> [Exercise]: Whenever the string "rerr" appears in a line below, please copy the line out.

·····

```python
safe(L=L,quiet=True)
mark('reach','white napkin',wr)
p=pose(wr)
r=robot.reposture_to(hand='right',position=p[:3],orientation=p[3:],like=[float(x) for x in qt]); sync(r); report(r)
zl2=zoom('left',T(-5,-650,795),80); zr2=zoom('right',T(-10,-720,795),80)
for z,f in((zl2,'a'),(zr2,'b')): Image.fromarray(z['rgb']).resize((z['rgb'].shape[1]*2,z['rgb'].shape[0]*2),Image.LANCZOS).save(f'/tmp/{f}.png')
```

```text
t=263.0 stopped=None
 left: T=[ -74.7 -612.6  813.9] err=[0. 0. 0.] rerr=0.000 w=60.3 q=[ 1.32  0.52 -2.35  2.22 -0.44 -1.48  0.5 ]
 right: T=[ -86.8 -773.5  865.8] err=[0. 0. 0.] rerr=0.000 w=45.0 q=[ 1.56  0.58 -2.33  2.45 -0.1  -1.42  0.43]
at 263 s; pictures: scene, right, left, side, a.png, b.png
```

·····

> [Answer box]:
 left: T=[ -74.7 -612.6  813.9] err=[0. 0. 0.] rerr=0.000 w=60.3 q=[ 1.32  0.52 -2.35  2.22 -0.44 -1.48  0.5 ]
 right: T=[ -86.8 -773.5  865.8] err=[0. 0. 0.] rerr=0.000 w=45.0 q=[ 1.56  0.58 -2.33  2.45 -0.1  -1.42  0.43]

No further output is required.